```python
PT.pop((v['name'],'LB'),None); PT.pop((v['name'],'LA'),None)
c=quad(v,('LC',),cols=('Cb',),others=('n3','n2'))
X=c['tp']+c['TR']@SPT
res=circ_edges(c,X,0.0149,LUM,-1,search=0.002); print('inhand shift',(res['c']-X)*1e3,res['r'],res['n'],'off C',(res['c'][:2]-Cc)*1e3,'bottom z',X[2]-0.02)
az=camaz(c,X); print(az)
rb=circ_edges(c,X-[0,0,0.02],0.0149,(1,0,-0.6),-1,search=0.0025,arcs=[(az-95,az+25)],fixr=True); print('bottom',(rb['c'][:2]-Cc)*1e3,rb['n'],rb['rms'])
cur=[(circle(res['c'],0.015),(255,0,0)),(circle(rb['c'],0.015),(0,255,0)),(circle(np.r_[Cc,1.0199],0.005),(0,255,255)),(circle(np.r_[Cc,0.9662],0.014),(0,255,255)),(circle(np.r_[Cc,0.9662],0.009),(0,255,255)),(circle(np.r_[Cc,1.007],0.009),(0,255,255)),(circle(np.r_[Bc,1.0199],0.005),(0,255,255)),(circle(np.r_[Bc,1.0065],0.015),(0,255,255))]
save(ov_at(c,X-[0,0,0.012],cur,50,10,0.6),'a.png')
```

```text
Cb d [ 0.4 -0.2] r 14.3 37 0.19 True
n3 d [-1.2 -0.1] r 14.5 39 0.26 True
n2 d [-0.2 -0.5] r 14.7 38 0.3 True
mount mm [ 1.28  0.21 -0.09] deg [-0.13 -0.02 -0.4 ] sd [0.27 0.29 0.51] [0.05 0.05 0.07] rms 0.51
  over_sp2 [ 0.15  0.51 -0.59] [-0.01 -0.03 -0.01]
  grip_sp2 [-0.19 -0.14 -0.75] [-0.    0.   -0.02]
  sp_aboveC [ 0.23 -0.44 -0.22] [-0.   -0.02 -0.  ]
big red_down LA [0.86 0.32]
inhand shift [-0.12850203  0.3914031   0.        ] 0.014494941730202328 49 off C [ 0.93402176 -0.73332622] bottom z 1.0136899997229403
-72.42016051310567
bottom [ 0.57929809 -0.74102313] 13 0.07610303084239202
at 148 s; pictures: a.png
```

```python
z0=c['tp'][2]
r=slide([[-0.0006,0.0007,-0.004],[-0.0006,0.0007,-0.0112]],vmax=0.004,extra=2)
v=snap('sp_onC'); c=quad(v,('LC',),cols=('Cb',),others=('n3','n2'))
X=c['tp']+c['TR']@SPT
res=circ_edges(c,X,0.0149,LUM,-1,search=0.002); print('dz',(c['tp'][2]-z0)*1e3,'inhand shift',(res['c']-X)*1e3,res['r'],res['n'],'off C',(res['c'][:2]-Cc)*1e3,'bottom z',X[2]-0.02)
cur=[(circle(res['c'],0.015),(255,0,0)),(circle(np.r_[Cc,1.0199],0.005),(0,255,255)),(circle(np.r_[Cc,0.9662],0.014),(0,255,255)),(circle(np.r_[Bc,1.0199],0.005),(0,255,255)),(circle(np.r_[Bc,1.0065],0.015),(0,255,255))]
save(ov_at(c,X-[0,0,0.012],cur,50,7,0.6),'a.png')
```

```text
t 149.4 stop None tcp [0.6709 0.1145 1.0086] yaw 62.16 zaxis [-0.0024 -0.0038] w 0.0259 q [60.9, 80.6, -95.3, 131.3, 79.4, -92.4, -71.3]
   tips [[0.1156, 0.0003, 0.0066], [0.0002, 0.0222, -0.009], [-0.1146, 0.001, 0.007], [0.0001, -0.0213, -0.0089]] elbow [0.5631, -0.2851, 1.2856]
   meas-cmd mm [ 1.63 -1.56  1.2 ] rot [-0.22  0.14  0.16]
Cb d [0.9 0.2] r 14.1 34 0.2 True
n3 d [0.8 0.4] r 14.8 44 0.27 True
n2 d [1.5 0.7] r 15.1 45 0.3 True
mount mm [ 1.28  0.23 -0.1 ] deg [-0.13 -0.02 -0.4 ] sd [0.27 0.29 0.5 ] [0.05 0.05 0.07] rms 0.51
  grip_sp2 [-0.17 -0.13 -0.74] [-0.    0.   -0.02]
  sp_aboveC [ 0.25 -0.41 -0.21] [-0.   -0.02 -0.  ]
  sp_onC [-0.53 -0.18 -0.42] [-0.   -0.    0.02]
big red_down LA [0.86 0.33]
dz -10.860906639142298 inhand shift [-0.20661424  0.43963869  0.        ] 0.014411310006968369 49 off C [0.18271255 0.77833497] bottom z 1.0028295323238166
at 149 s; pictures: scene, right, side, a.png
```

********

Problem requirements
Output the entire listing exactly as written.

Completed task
```python
PT.pop((v['name'],'LB'),None); PT.pop((v['name'],'LA'),None)
c=quad(v,('LC',),cols=('Cb',),others=('n3','n2'))
X=c['tp']+c['TR']@SPT
res=circ_edges(c,X,0.0149,LUM,-1,search=0.002); print('inhand shift',(res['c']-X)*1e3,res['r'],res['n'],'off C',(res['c'][:2]-Cc)*1e3,'bottom z',X[2]-0.02)
az=camaz(c,X); print(az)
rb=circ_edges(c,X-[0,0,0.02],0.0149,(1,0,-0.6),-1,search=0.0025,arcs=[(az-95,az+25)],fixr=True); print('bottom',(rb['c'][:2]-Cc)*1e3,rb['n'],rb['rms'])
cur=[(circle(res['c'],0.015),(255,0,0)),(circle(rb['c'],0.015),(0,255,0)),(circle(np.r_[Cc,1.0199],0.005),(0,255,255)),(circle(np.r_[Cc,0.9662],0.014),(0,255,255)),(circle(np.r_[Cc,0.9662],0.009),(0,255,255)),(circle(np.r_[Cc,1.007],0.009),(0,255,255)),(circle(np.r_[Bc,1.0199],0.005),(0,255,255)),(circle(np.r_[Bc,1.0065],0.015),(0,255,255))]
save(ov_at(c,X-[0,0,0.012],cur,50,10,0.6),'a.png')
```

```text
Cb d [ 0.4 -0.2] r 14.3 37 0.19 True
n3 d [-1.2 -0.1] r 14.5 39 0.26 True
n2 d [-0.2 -0.5] r 14.7 38 0.3 True
mount mm [ 1.28  0.21 -0.09] deg [-0.13 -0.02 -0.4 ] sd [0.27 0.29 0.51] [0.05 0.05 0.07] rms 0.51
  over_sp2 [ 0.15  0.51 -0.59] [-0.01 -0.03 -0.01]
  grip_sp2 [-0.19 -0.14 -0.75] [-0.    0.   -0.02]
  sp_aboveC [ 0.23 -0.44 -0.22] [-0.   -0.02 -0.  ]
big red_down LA [0.86 0.32]
inhand shift [-0.12850203  0.3914031   0.        ] 0.014494941730202328 49 off C [ 0.93402176 -0.73332622] bottom z 1.0136899997229403
-72.42016051310567
bottom [ 0.57929809 -0.74102313] 13 0.07610303084239202
at 148 s; pictures: a.png
```

```python
z0=c['tp'][2]
r=slide([[-0.0006,0.0007,-0.004],[-0.0006,0.0007,-0.0112]],vmax=0.004,extra=2)
v=snap('sp_onC'); c=quad(v,('LC',),cols=('Cb',),others=('n3','n2'))
X=c['tp']+c['TR']@SPT
res=circ_edges(c,X,0.0149,LUM,-1,search=0.002); print('dz',(c['tp'][2]-z0)*1e3,'inhand shift',(res['c']-X)*1e3,res['r'],res['n'],'off C',(res['c'][:2]-Cc)*1e3,'bottom z',X[2]-0.02)
cur=[(circle(res['c'],0.015),(255,0,0)),(circle(np.r_[Cc,1.0199],0.005),(0,255,255)),(circle(np.r_[Cc,0.9662],0.014),(0,255,255)),(circle(np.r_[Bc,1.0199],0.005),(0,255,255)),(circle(np.r_[Bc,1.0065],0.015),(0,255,255))]
save(ov_at(c,X-[0,0,0.012],cur,50,7,0.6),'a.png')
```

```text
t 149.4 stop None tcp [0.6709 0.1145 1.0086] yaw 62.16 zaxis [-0.0024 -0.0038] w 0.0259 q [60.9, 80.6, -95.3, 131.3, 79.4, -92.4, -71.3]
   tips [[0.1156, 0.0003, 0.0066], [0.0002, 0.0222, -0.009], [-0.1146, 0.001, 0.007], [0.0001, -0.0213, -0.0089]] elbow [0.5631, -0.2851, 1.2856]
   meas-cmd mm [ 1.63 -1.56  1.2 ] rot [-0.22  0.14  0.16]
Cb d [0.9 0.2] r 14.1 34 0.2 True
n3 d [0.8 0.4] r 14.8 44 0.27 True
n2 d [1.5 0.7] r 15.1 45 0.3 True
mount mm [ 1.28  0.23 -0.1 ] deg [-0.13 -0.02 -0.4 ] sd [0.27 0.29 0.5 ] [0.05 0.05 0.07] rms 0.51
  grip_sp2 [-0.17 -0.13 -0.74] [-0.    0.   -0.02]
  sp_aboveC [ 0.25 -0.41 -0.21] [-0.   -0.02 -0.  ]
  sp_onC [-0.53 -0.18 -0.42] [-0.   -0.    0.02]
big red_down LA [0.86 0.33]
dz -10.860906639142298 inhand shift [-0.20661424  0.43963869  0.        ] 0.014411310006968369 49 off C [0.18271255 0.77833497] bottom z 1.0028295323238166
at 149 s; pictures: scene, right, side, a.png
```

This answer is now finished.